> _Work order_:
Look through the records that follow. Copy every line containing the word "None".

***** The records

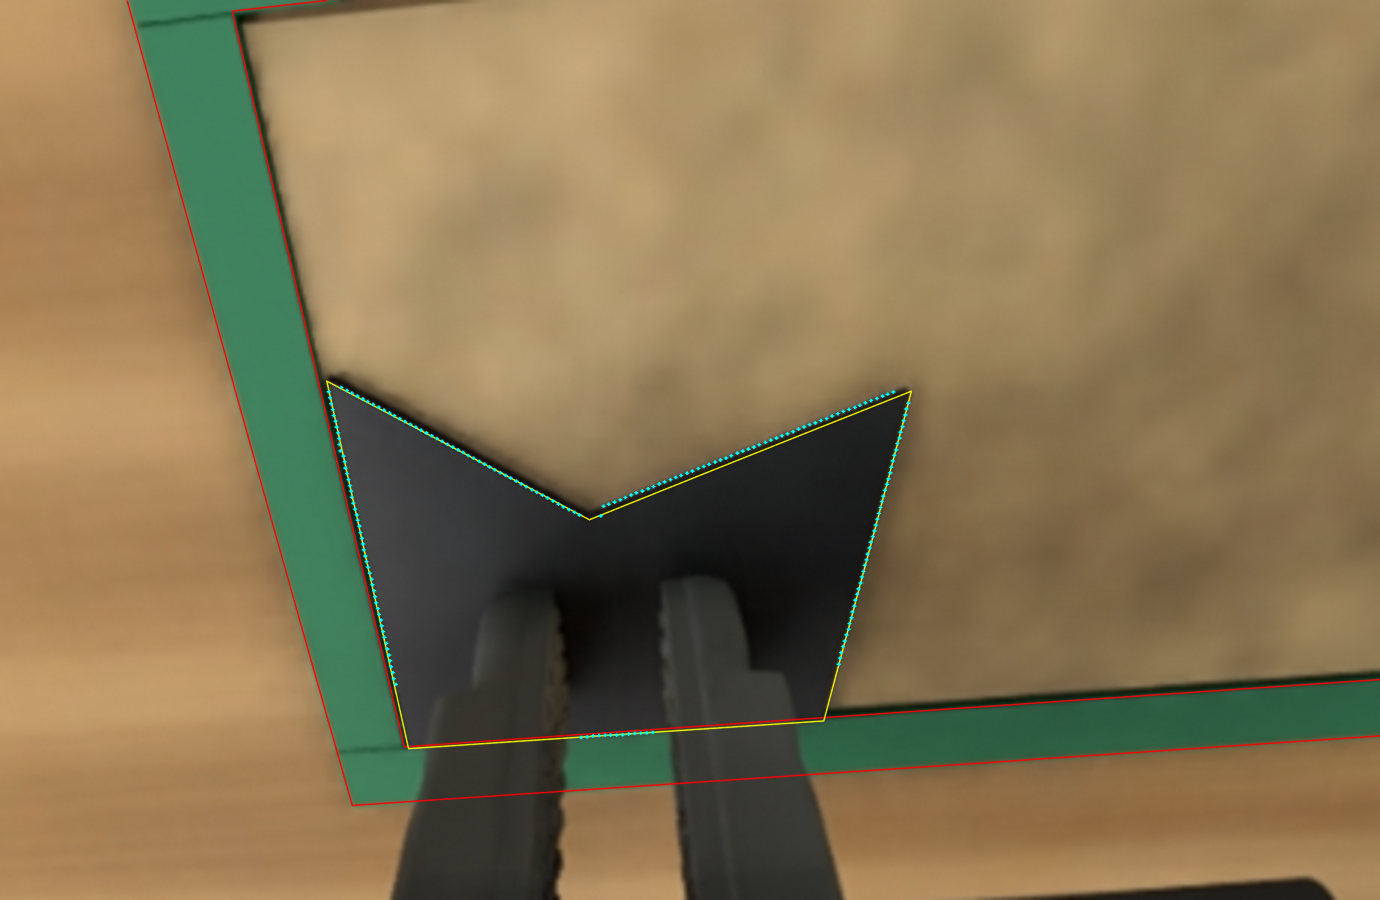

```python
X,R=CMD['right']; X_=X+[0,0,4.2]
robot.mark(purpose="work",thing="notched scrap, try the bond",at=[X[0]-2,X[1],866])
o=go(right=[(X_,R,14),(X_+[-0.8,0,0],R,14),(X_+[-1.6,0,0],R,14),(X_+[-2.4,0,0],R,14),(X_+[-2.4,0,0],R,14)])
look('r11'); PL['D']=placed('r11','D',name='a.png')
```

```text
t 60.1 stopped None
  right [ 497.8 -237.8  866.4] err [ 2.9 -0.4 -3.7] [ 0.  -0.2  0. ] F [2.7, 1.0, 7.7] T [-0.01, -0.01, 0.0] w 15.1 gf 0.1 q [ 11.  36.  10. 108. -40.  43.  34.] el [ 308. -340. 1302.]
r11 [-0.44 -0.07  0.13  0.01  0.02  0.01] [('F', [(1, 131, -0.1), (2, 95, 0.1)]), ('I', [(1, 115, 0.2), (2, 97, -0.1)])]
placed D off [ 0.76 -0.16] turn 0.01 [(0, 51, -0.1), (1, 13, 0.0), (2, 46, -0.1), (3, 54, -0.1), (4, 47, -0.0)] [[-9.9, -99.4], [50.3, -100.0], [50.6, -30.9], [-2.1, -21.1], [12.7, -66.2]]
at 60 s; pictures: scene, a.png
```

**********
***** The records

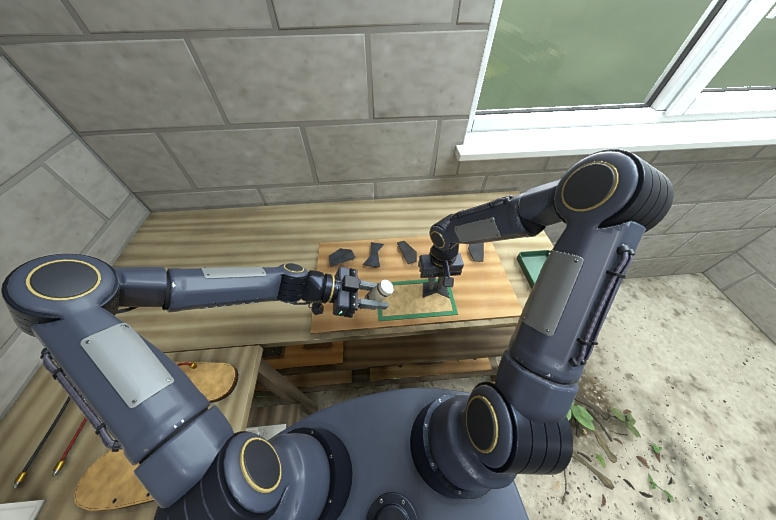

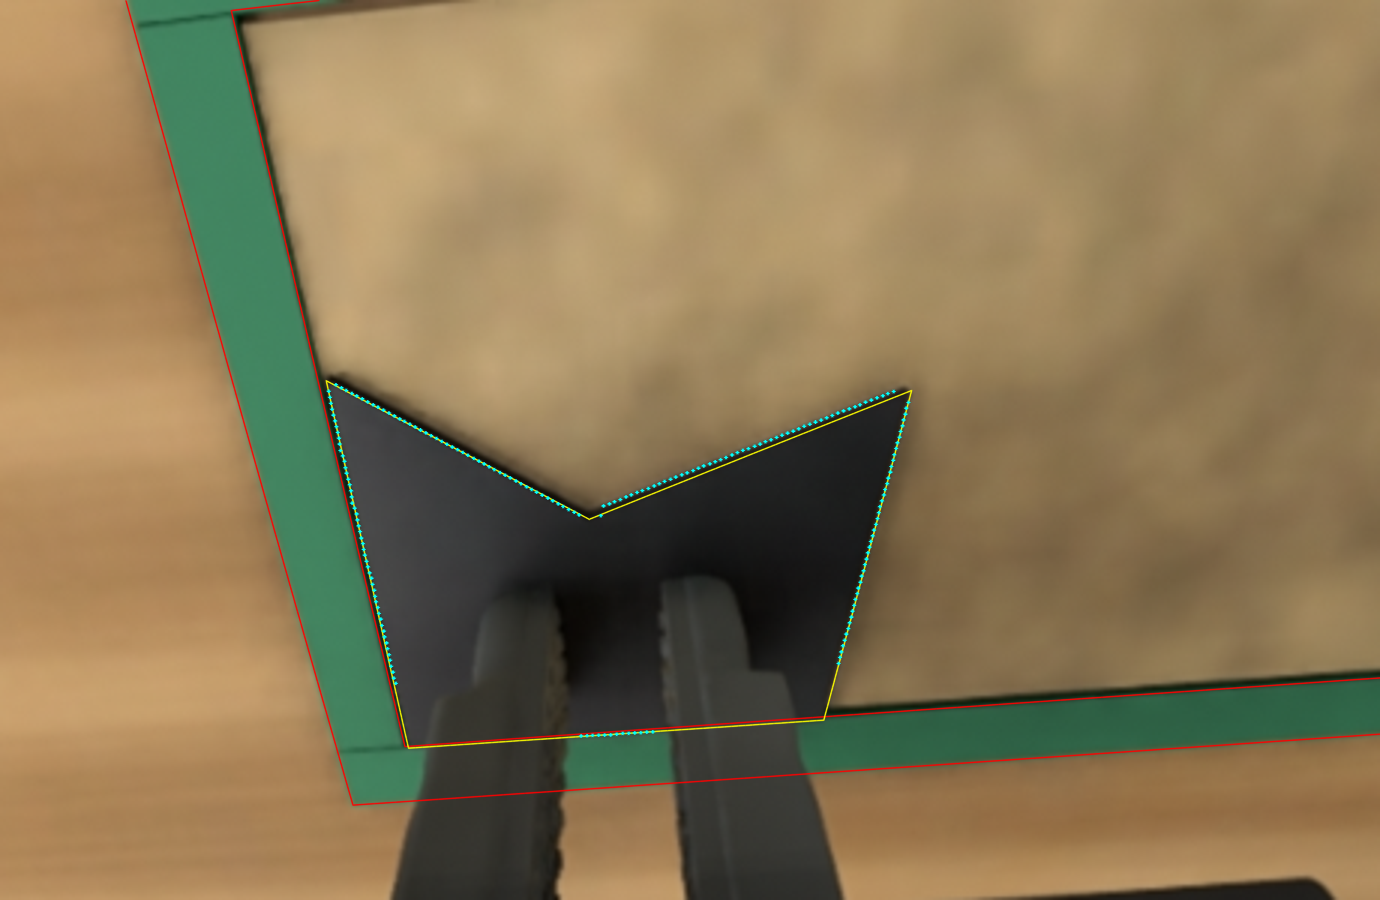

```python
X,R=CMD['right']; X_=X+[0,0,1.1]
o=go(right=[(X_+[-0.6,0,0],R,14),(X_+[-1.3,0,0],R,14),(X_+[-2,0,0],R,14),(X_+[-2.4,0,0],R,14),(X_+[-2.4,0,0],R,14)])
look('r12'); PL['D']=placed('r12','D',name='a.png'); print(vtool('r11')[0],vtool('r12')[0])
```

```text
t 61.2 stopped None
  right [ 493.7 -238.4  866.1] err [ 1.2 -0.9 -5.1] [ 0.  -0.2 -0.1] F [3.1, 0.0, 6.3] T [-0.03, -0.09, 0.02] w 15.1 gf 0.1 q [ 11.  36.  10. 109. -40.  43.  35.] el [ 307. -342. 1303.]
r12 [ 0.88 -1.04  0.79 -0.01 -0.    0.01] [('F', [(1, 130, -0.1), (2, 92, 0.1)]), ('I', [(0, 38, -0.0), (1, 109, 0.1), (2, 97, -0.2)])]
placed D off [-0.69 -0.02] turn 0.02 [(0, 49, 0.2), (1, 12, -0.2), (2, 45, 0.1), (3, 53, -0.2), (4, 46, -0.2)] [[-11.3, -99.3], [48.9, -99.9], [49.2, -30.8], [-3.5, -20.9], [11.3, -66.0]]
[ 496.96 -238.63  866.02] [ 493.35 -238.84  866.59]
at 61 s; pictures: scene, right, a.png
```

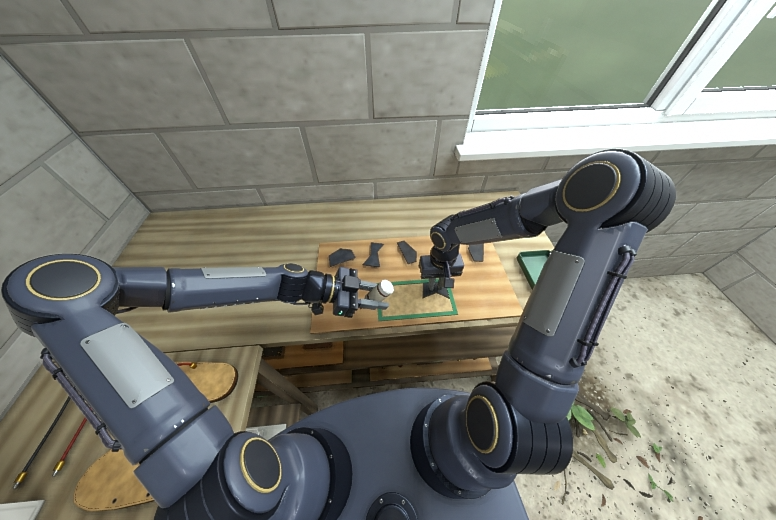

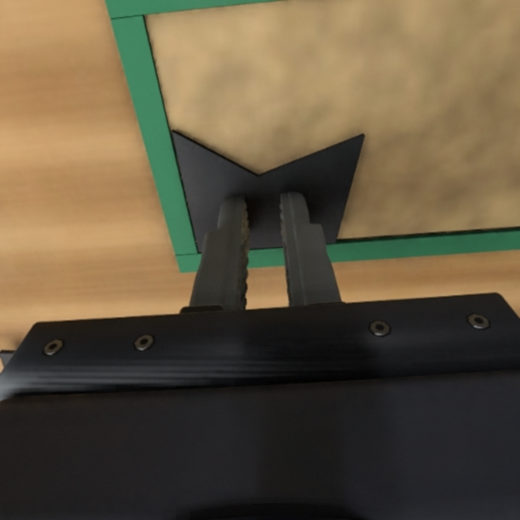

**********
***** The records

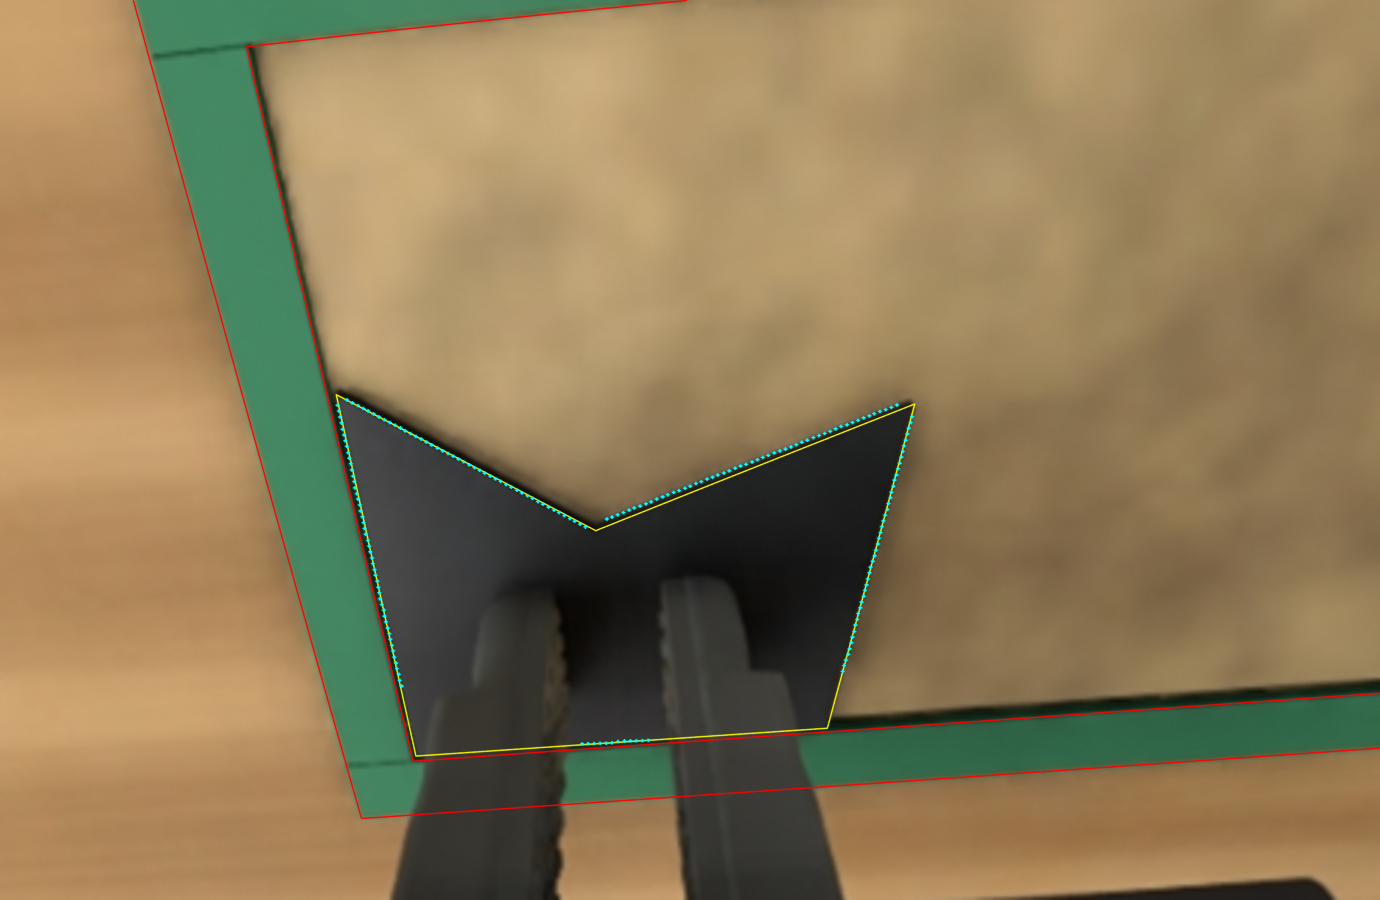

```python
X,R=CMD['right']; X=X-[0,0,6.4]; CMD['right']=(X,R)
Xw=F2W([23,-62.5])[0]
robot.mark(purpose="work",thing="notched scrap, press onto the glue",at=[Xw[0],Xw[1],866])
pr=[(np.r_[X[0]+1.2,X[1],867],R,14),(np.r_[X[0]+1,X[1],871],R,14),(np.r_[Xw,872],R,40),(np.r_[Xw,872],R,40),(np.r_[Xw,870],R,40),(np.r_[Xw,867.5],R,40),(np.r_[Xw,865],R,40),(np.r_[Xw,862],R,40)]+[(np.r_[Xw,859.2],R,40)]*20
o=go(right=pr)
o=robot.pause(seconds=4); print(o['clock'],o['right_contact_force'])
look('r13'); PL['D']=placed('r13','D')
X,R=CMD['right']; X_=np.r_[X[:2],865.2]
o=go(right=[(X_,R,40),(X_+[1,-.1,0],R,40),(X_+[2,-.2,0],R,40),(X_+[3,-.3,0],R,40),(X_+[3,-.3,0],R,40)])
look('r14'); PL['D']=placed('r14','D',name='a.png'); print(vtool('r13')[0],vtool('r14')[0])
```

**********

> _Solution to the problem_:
t 60.1 stopped None
t 61.2 stopped None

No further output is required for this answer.